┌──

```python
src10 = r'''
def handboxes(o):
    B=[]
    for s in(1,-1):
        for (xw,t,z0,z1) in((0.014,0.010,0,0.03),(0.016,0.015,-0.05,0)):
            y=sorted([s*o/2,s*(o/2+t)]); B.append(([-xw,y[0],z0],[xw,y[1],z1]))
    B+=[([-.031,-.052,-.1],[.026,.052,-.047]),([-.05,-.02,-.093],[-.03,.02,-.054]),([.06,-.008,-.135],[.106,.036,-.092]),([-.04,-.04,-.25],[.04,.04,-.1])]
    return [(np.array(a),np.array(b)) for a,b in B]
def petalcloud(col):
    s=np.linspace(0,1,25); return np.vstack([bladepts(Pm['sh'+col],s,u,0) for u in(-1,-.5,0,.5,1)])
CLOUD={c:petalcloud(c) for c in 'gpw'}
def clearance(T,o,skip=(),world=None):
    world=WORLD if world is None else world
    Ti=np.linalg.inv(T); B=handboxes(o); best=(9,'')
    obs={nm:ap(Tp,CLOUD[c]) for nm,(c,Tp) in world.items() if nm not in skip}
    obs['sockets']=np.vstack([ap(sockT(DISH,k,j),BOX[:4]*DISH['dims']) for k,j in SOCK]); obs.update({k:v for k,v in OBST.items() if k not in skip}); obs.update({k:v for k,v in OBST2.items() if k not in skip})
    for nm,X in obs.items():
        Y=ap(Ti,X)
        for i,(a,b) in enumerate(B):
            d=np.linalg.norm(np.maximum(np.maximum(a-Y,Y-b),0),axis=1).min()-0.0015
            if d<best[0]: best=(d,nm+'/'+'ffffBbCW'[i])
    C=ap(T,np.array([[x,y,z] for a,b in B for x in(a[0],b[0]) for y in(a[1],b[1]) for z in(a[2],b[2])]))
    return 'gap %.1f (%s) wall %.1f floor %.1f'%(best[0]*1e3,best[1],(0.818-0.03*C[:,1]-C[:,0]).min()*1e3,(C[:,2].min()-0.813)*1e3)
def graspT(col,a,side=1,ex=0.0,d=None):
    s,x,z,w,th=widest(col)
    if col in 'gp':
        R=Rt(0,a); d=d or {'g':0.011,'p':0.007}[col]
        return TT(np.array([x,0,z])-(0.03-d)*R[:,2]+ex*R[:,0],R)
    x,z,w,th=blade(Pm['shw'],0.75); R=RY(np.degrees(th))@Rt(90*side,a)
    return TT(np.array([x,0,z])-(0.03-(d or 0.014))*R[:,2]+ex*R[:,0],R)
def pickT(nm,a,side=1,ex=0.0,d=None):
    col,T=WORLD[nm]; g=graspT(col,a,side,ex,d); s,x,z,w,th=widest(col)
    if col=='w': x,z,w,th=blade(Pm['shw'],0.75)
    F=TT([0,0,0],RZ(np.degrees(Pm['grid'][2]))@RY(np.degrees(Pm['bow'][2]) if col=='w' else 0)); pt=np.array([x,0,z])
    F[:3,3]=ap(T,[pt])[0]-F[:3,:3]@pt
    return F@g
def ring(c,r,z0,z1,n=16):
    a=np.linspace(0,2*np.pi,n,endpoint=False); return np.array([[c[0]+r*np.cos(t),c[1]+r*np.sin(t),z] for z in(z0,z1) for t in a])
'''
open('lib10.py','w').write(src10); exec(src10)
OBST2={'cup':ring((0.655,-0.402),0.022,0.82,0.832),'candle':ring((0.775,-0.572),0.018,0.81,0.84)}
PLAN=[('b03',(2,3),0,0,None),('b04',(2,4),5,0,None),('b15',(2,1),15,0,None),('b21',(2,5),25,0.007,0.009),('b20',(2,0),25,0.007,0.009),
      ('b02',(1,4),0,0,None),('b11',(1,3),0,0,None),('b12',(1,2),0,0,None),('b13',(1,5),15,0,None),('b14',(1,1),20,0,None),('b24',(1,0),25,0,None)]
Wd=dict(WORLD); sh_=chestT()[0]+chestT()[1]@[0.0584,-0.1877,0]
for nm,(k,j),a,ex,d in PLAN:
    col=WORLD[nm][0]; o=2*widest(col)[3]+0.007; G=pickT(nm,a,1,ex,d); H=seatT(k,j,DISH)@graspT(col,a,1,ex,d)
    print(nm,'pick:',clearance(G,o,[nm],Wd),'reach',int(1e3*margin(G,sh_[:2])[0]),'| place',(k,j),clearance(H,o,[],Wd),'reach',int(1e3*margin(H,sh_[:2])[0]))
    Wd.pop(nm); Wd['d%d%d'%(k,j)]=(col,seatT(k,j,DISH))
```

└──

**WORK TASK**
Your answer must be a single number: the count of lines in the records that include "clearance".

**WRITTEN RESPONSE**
2